Semalam Daniel tampak menghampiriku ke kamar mandi. Dia tertawa saat melihat wajahku yang penuh dengan benda lengket itu. Kemudian dia meminta maaf karena Gilang juga melakukannya tidak sengaja. Aku pun sudah memaafkannya lagi pula itu tak terlalu maslaah untukku.
“Dinda,” bisiknya di telingaku saat aku tengah sibuk membersihkan benda-benda lengket ini.
“Hmmm,” aku menatapnya di cermin dan Daniel tersenyum ke arahku. Dia memelukku dari belakang dan menumpukan kepalanya di bahuku.

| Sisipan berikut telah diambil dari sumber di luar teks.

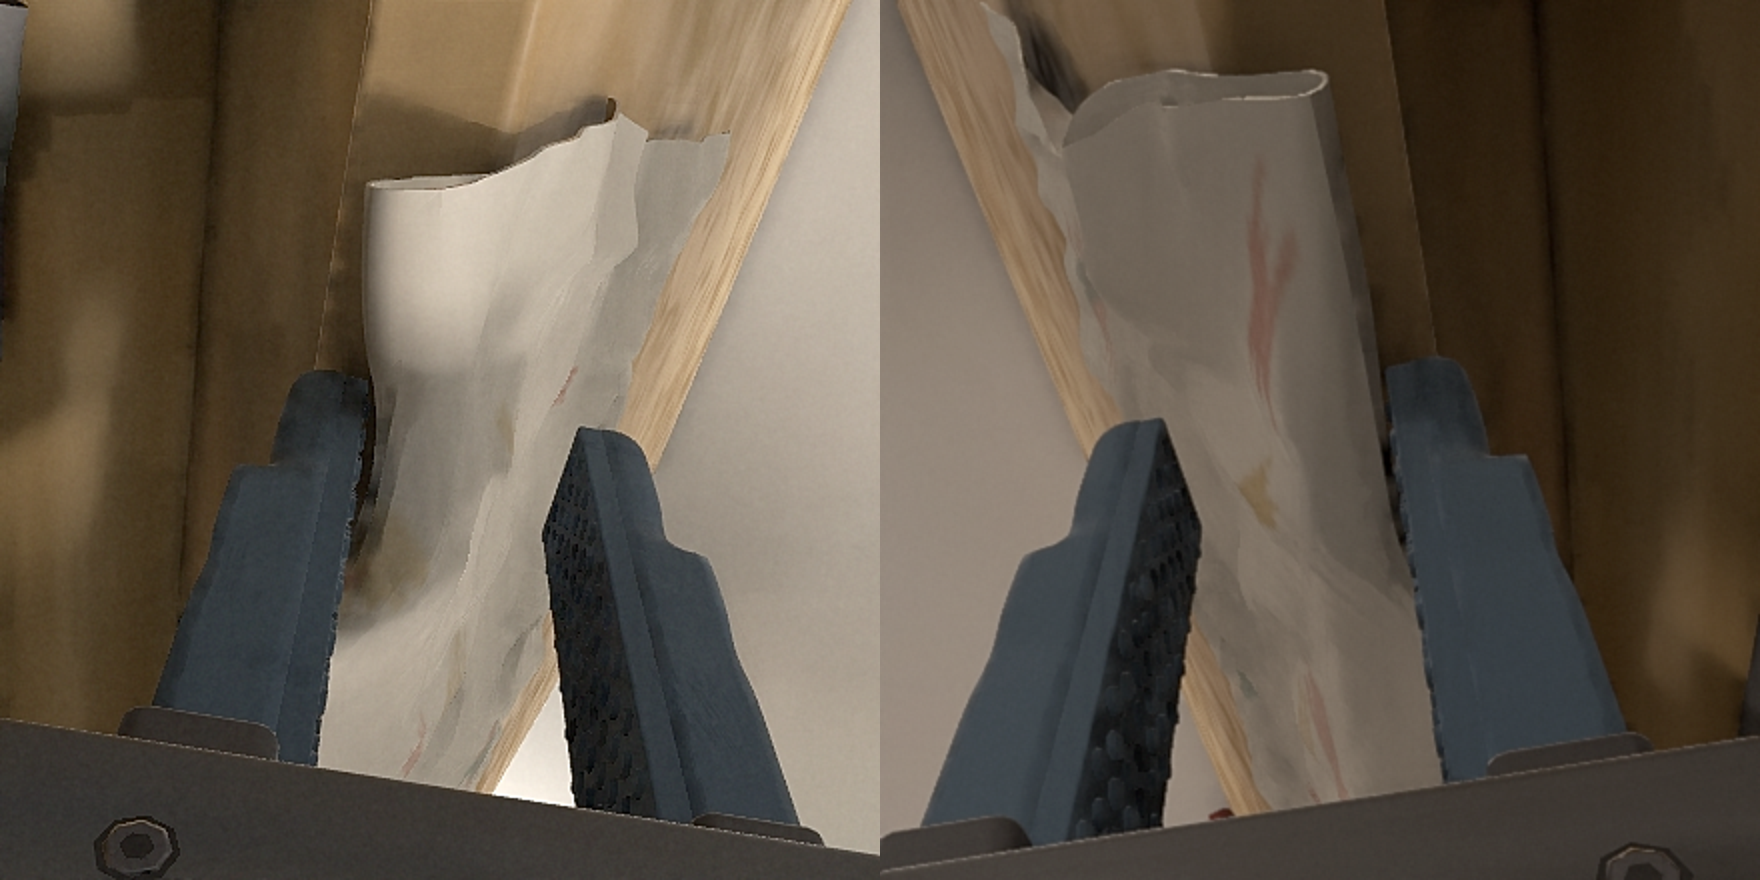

“Apa kau menyukaiku?” tanyanya mendadak membuat tubuhku langsung tegang dan segalanya menjadi campur aduk waktu aku tak bisa menjawab dan dia malah terkekeh dengan wajah patungku.
“Aku anggap itu sudah menjadi jawaban.” Bisiknya lagi cukup menggodaku dan tak bisa kusangkal bahwa detak jantungku berdegup keras.
Oh ya Tuhan ada apa denganku? Kenapa aku mudah sekali jatuh cinta pada pria seperti Daniel.
“Biar aku bantu,” lanjut Daniel lagi membuatku terperangah waktu dia dengan santainya emmbuka bajuku. Dia menarikku ke dalam bath up dan mengguyur tubuhku.
“Daniel dingin!” pekikku meringku memeluk tubuhku yang hanya memakai dalaman saja. Daniel pun terkekeh dan membuka kemeja kerja yang masih dia pakai.
“Biar aku hangatkan,” katanya langsung memelukku. Aku pun tersenyum dan memeluknya. Ohhh hangat sekali dipeluk dengan Daniel. Tak hanya hangat, tapi aku juga merasa nyaman sekaligus bahagia bisa bersamanya seperti ini.
"Aku sudah mentransfer nilaiku tuan Daniel," ungkap Gilang gregetan setelah dia bicara pada Daniel. Daniel ingin Gilang bekerja dengannya secepatnya, tapi Gilang malah menolaknya. Dia bilang akan menuntaskan kuliahnya dulu dan setelahnya akan bekerja di kantor Daniel.
"Oke baiklah. Kalau begitu kau bisa kan antar jemput wanitaku," Daniel mengelus lembut rambutku. Di sampingnya aku hanya bisa tersenyum mengarah pada Gilang. Sepagi ini di meja makan, kami sudah menyantap nasi goreng buatanku dan hanya milikku yang menyisa. Aku tak nafsu makan. Entahlah.
"Hmmm memang di mana kampusmu?" tanya Gilang.
"Aku bisa berangkat sendiri," terangku. Walau sebenarnya aku ingin sekali Daniel yang mengantarku. Bukan malah Gilang yang tak tahu apa-apa dan Daniel biarkan untuk mengantarku.
"Kenapa?" tanya Daniel mengernyitkan alisnya. "Gilang kan naik motor. Kau tidak perlu naik angkutan umum atau taxi kan, lebih enak," katanya dan aku sahuti seadanya.
"Aku akan berangkat sekarang, Gilang pasti akan mengurus semua nilainya untuk ditransfer ke kampus barunya," kataku lalu beranjak dari meja makan. Mengangkat semua piring kotor di atas meja makan kemudian mencuci semuanya dengan sisa moodku di pagi ini.
Moodku kenapa sangat buruk sekali.
"Ada apa dengannya?" bisik Gilang pada Daniel. Meski aku membelakangi mereka. Aku masih bisa mendengar mereka tengah membicarakanku.
"Dia sepertinya sedang ngambek denganku," kata Daniel dan klik banget kalau dia tahu kenapa aku bisa seperti ini.
"Kenapa? apa kalian akan putus. Kalau begitu berikan dia padaku," kata Gilang membuatku menggidik pelan. Keponakan dan Omnya sama-sama mengerikan.
"Bodoh!, dia tidak akan mau dengan bocah ingusan seperti kau," kata Daniel lalu aku dengar seseorang menyeret bangkunya meninggalkan meja makan. Hingga aku rasa ada tangan besar yang memeluk pinggangku.
Aku menengok untuk memastikan apa itu Gilang yang melakukannya. Ternyata salah..., ya karena jika Gilang yang melakukannya akan langsung aku tendang dia sampai menghilang ke ujung langit.